Nach gut zweieinhalb Stunden erreichen wir endlich den letzten Club. Es gab zum Glück bisher keine Zwischenfälle. Der letzte Club gehört meiner Familie, also sollte das noch einfacher werden. Wir gehen die Treppen ins Nonu hinauf und werden auch hier freudig begrüßt. Dieser Club ist innen in Weiß gehalten und hat einige Marmor-Applikationen. Der Club zählt zu den Nobelclubs New Yorks, da hier die Elite unterwegs ist. Studenten mit entsprechendem Taschengeld ihrer Eltern. Für unsere Produkte also genau das richtige. Der größte Teil unserer heutigen Arbeit wird hier den Weg an den Mann oder auch die Frau finden. Sobald das erledigt ist, sind wir endlich durch.

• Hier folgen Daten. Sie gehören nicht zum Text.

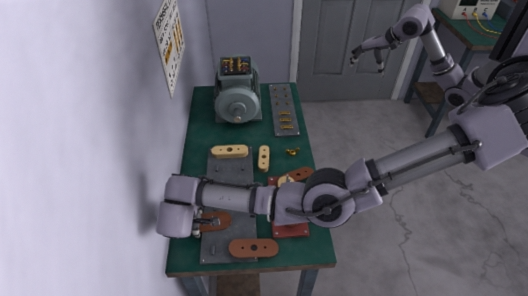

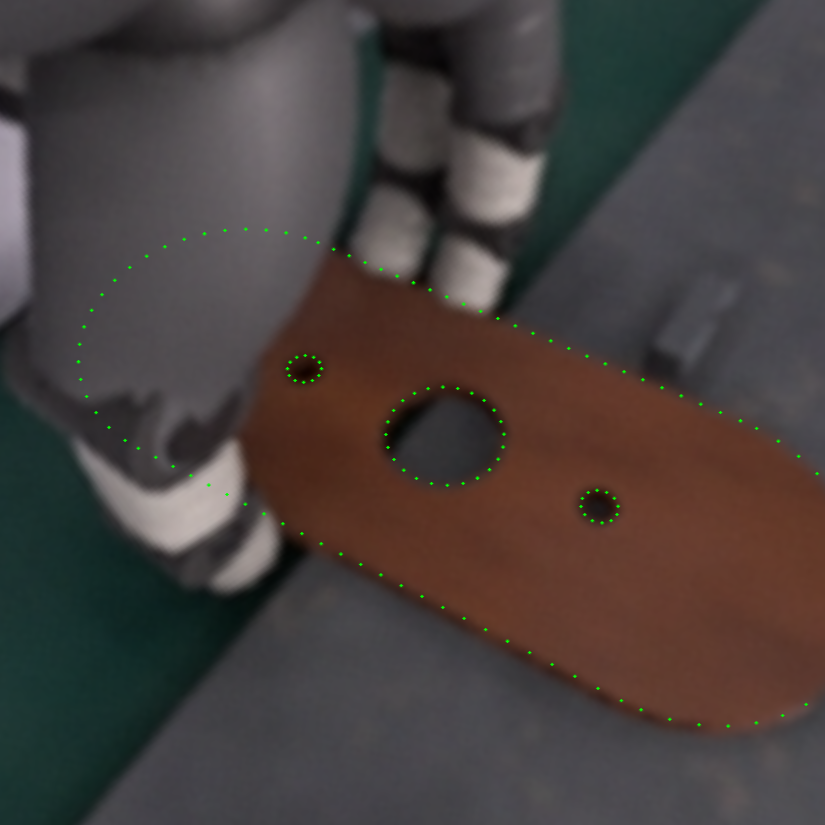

»Hi Kielan«, schnurrt Hailey neben mir, die ich aber erst auf den zweiten Blick erkenne. Sie arbeitet für uns und kümmert sich um die Betreuung von Geschäftskunden. Sie ist wunderschön, gertenschlank und hat halblanges mittelblondes Haar, was sie heute zu einem Dutt hochgesteckt trägt. Hailey trägt große runde Ohrringe und ist in ein schwarzes trägerloses Cocktailkleid gehüllt.

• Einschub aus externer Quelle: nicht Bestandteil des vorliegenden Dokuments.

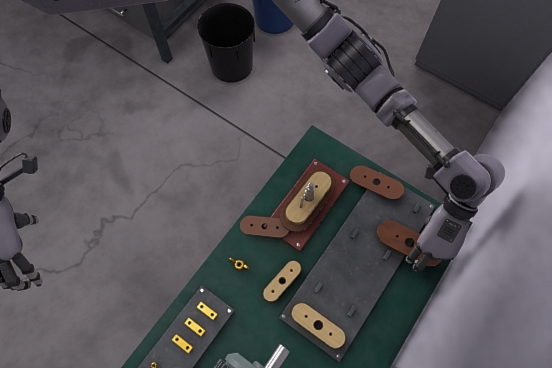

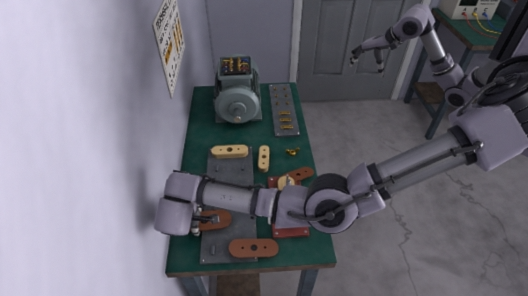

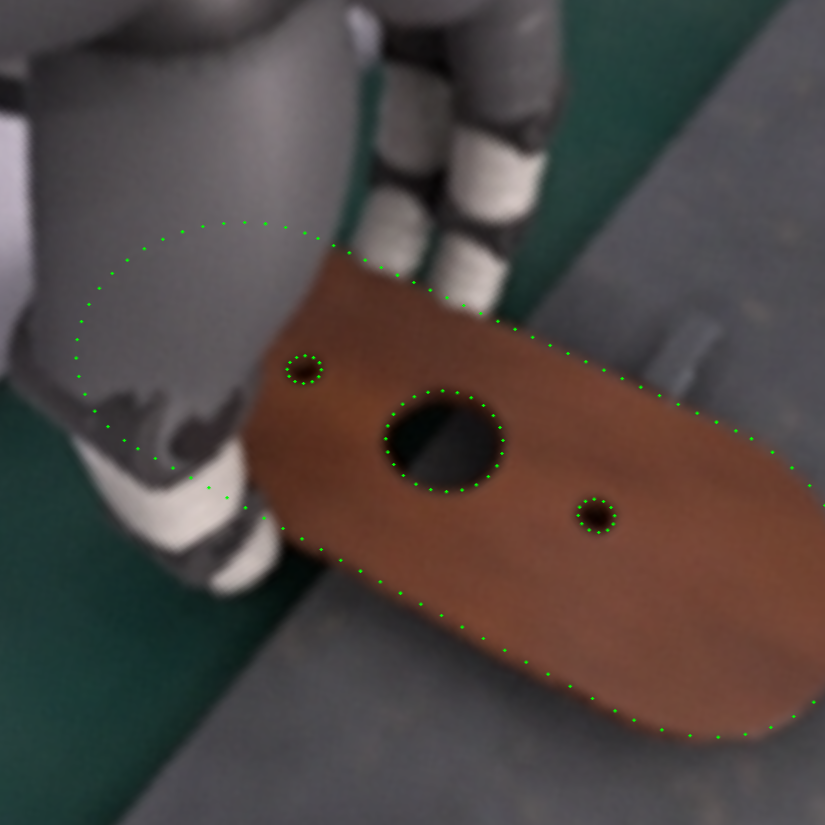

»Guten Abend Hailey«, flöte ich und drücke ihr während einer Umarmung einen Kuss auf die Wange. »Du riechst heute aber wieder gut«, flirtet sie ungeniert los.
»Wie immer, Spätzchen. Wir haben noch ein bisschen was zu erledigen, wir sehen uns später noch mal«, winde ich mich aus dem Gespräch und gehe mit Nick weiter ins Innere des Clubs. Dieser ist in mehrere Ebenen aufgeteilt und hat unterschiedlichste Bereiche. Während im unteren Geschoss Hip-Hop gespielt wird, laufen im Erdgeschoss die aktuellen Dance Charts. Auch hier kann man natürlich VIP Bereiche mieten, die ringsherum um die Tanzflächen angeordnet sind. Unten noch mehr Privatsphäre als oben. Nick macht sich direkt auf den Weg, während ich mir vornehme wieder an der Bar im Erdgeschoss zu verharren. Mein Blick gleitet zur Bar und ich entdecke dort Allie. Ich brauch gar nicht lange hinsehen. Sobald ich den Raum betreten habe, war mein Blick fixiert. Fixiert auf ihren Rücken, ihre Rundungen und ihr langes offenes Haar. Verdammt.